Ganderkesee - In Zeiten des Internets stehen viele Einzelhändler vor einem Problem. Zwar kommen immer noch zahlreiche Kunden in ihre Läden, probieren Klamotten, Schuhe oder andere Produkte aus – kaufen diese Sachen dann allerdings anschließend im Internet, wo die Waren vermeintlich billiger zu finden sind. Bei der Gemeinde Ganderkesee verkehrt sich dieser Trend jedoch ins Gegenteil. „Wir haben den Eindruck, dass sich die Kunden bei uns im Online-Souvenir-Shop inspirieren lassen, die Artikel dann aber im Bürgerbüro kaufen“, stellt Hauke Gruhn, bei der Gemeinde zuständig für Öffentlichkeitsarbeit, fest.
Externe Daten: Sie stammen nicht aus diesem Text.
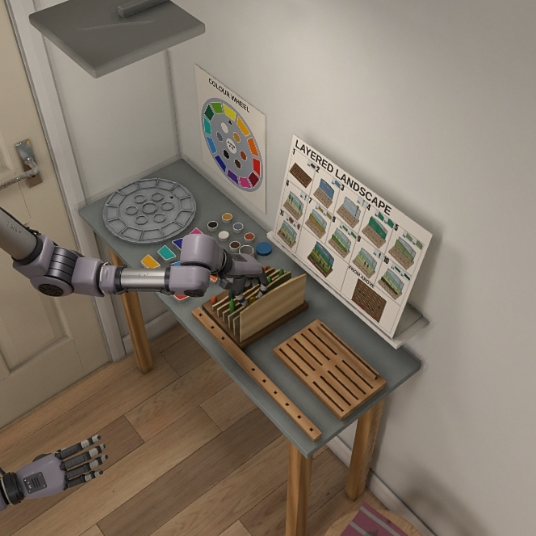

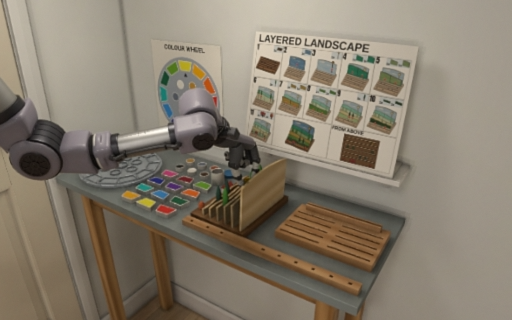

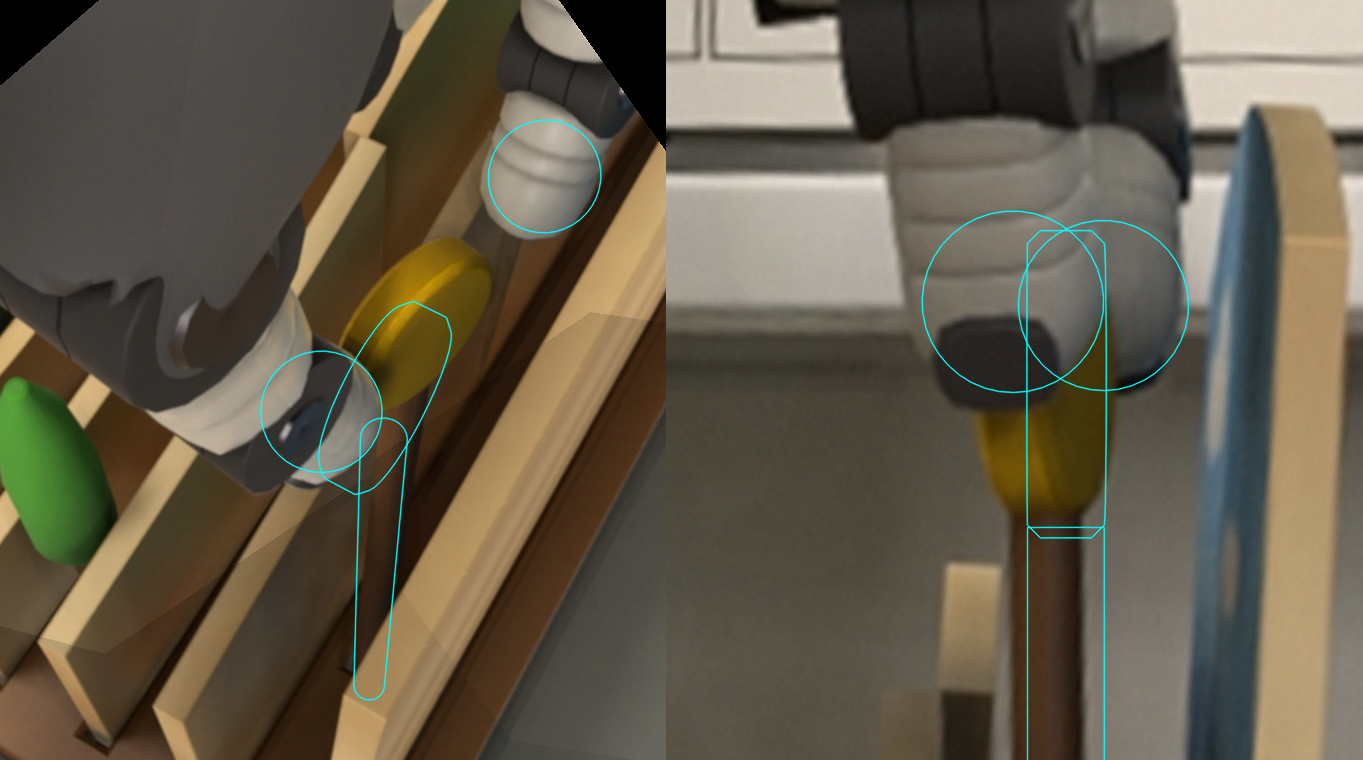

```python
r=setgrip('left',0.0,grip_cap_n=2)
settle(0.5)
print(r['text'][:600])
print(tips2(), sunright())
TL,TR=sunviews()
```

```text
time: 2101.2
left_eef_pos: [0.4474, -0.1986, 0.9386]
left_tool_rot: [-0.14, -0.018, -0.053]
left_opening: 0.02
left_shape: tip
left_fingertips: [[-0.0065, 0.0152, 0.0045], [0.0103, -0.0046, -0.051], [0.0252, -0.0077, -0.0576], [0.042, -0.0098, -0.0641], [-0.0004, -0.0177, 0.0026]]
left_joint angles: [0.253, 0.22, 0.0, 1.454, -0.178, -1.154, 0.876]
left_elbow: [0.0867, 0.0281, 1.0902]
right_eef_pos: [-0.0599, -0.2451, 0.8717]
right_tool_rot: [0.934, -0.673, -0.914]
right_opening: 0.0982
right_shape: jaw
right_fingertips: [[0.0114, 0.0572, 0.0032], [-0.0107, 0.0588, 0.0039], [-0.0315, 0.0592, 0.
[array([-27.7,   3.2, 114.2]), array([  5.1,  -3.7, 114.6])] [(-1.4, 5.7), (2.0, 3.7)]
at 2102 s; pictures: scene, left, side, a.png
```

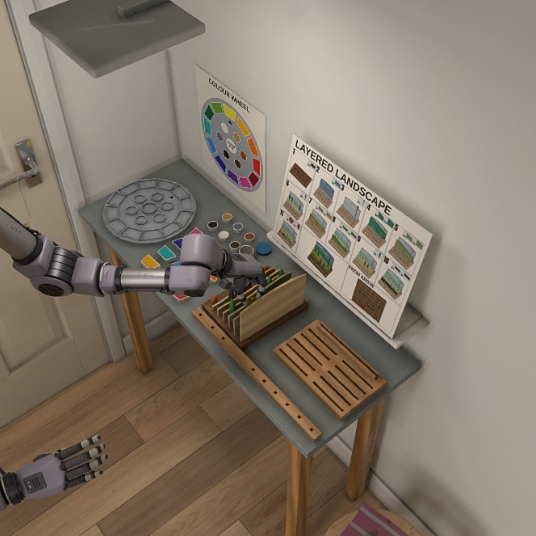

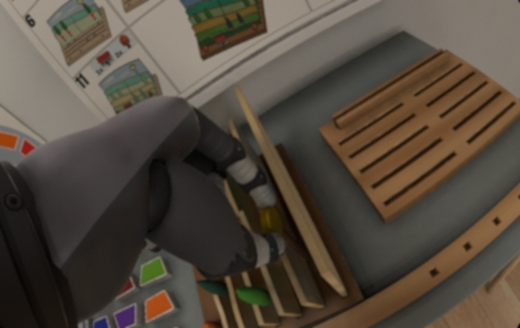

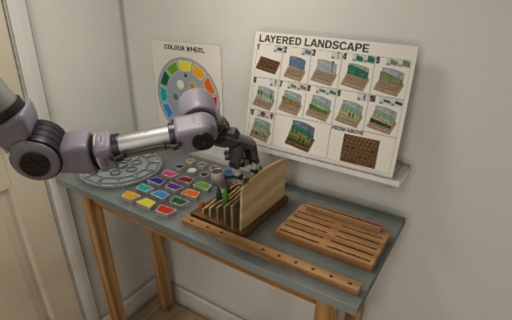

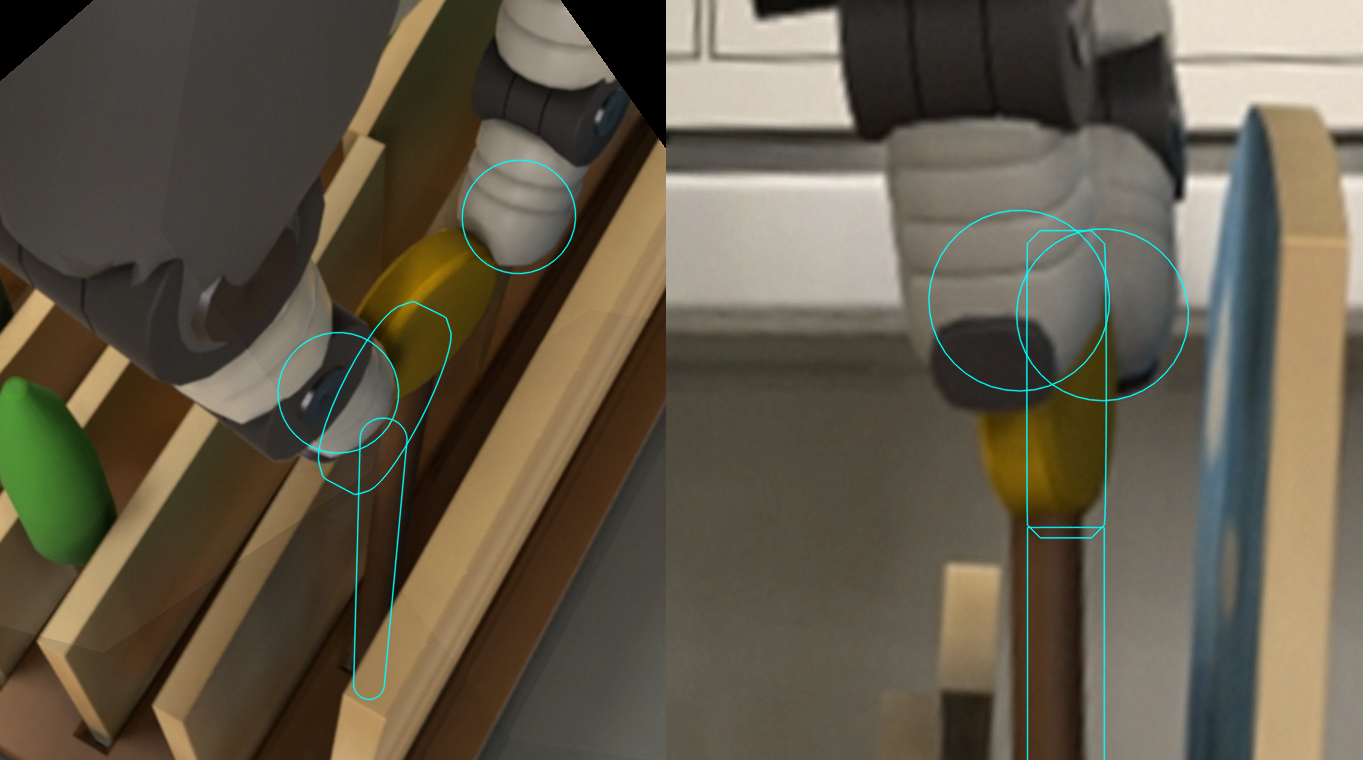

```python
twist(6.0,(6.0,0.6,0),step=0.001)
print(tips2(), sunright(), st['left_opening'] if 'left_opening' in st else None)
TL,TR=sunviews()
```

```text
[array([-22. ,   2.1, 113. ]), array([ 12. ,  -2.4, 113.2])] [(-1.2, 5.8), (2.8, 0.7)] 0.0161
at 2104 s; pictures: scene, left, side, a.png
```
Rückblick: Im Februar vergangenen Jahres eröffnete die Gemeinde auf ihrer Homepage (www.gemeindeganderkesee.de) ihren neuen Online-Shop. Zuvor hatte die Auszubildende der Gemeinde Kim-Carolin Krusche ein entsprechendes Konzept entwickelt, wie die Andenken aus Ganderkesee auch per Internet vermarktet werden können (die NWZ berichtete).
„Die direkten Bestellungen über unsere Homepage sind recht überschaubar“, sagt Gruhn. Insgesamt sechs Bestellungen habe es seit der Freischaltung des Online-Shops gegeben. Ein Trend, welche Produkte dabei besonderes beliebt sind, ließe sich aufgrund der geringen Bestellzahlen nicht feststellen.
Anders verhalte es sich hingegen bei den direkt im Bürgeramt verkauften Andenken. Flaggen, DVDs oder auch Ansteckpins würden sich gut verkaufen. „Hier werden insbesondere viele Artikel nachgefragt, wenn wir Besuch aus unserer Partnergemeinde Château-du-Loir bekommen, oder aber wenn von hier Bürger nach Frankreich fahren“, berichtet Gruhn. Sehr gut seien auch Schlüsselanhänger, T-Shirts und Babystrampler mit „Junge Ganter“-Motiven und -Schriftzügen während der im vergangenen Jahr erstmals veranstalteten Themenwoche für Kinder und Jugendliche verkauft worden. „Damals mussten wir nachbestellen“, erinnert sich Gruhn an die große Nachfrage.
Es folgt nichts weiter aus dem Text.